Bangalore Water Supply Judgment

Primarily, the Court elucidated the Triple Test for determining whether an activity is covered by the definition of ‘industry’. The test said that firstly, there must be a systematic activity. Secondly, this systematic activity must be coordinated by employer-employee cooperation, and thirdly, the intent of that activity must be to produce or distribute goods and services that would ultimately satisfy human needs and desires. These human needs and desires need not be spiritual or religious in nature but can be inclusive of material things geared to celestial bliss, such as the production of prasad on a large scale.

Secondarily, the Court expounded the Dominant Nature test. This test would come to use where an entity is involved in a complex set of activities, wherein some of those activities qualify for exemption to the definition of ‘industry’, others not. This test said that when deciding whether the entity in question is an industry, the predominant nature of the services and the integrated nature of the departments will be taken to be the true test. Both tests act harmoniously.

The Court, while disregarding the prior precedents, held that the definition of ‘industry’ was deemed to include all professions, clubs, educational institutions, cooperatives, research institutions, charitable projects, and any other organised activity that involved an employer-employee relationship and the production of goods or provision of services. The exemptions given from this broad definition were very limited.

The Aftermath of BWS – A Continued Road to Uncertainty

Subsequent to BWS, the Supreme Court in Sub-Divisional Inspector of Post v. Theyyam Joseph,[xv] Bombay Telephone Canteen Employees Assn case,[xvi] and G.M., Telecom v. S. Srinivasa Rao case,[xvii] was fairly uncertain in applying the ratio of BWS and gave conflicting judgments. Moreover, an evident discord in the cases of Chief Conservator of Forests v. Jagannath Maruti Kondhare,[xviii] and State of Gujarat v. Pratamsingh Narsinh Parmar,[xix] was noted, wherein the question was whether the ‘Social Forestry Department’ of the State, which is a welfare scheme undertaken for the improvement of the environment, would be put under the definition of ‘industry’.

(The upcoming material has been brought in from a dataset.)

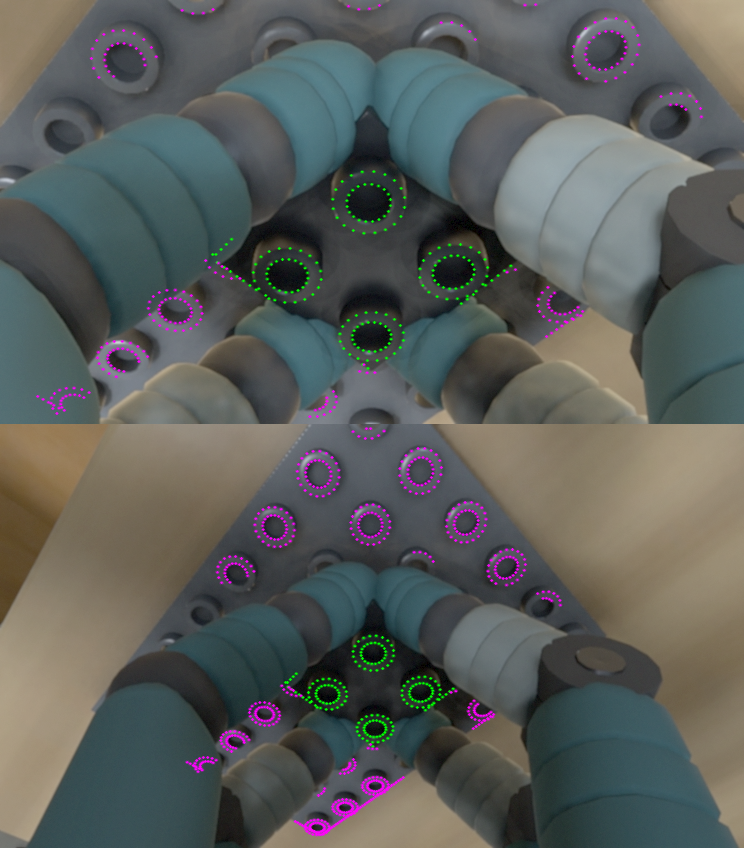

As the conflict between the two decisions was based on the BWS judgment, the matter was again put up before the Constitutional Bench in Jai Bir Singh v. State of UP (hereinafter JBS).[xx] In JBS, it was held that there existed more than one compelling reason before the Supreme Court to refer to the interpretation of the definition of ‘industry’ in the ID Act, to a larger Bench and for reconsideration by it, if required, of the decision delivered in BWS.